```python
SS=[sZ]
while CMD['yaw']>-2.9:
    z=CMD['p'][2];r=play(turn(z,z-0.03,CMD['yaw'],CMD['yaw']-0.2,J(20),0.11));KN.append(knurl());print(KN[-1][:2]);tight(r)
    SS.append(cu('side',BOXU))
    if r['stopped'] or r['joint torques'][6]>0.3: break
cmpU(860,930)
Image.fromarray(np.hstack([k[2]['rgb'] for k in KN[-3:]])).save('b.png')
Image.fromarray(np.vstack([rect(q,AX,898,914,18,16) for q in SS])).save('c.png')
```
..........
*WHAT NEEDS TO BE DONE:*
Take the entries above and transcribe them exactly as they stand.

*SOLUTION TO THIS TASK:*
```python
SS=[sZ]
while CMD['yaw']>-2.9:
    z=CMD['p'][2];r=play(turn(z,z-0.03,CMD['yaw'],CMD['yaw']-0.2,J(20),0.11));KN.append(knurl());print(KN[-1][:2]);tight(r)
    SS.append(cu('side',BOXU))
    if r['stopped'] or r['joint torques'][6]>0.3: break
cmpU(860,930)
Image.fromarray(np.hstack([k[2]['rgb'] for k in KN[-3:]])).save('b.png')
Image.fromarray(np.vstack([rect(q,AX,898,914,18,16) for q in SS])).save('c.png')
```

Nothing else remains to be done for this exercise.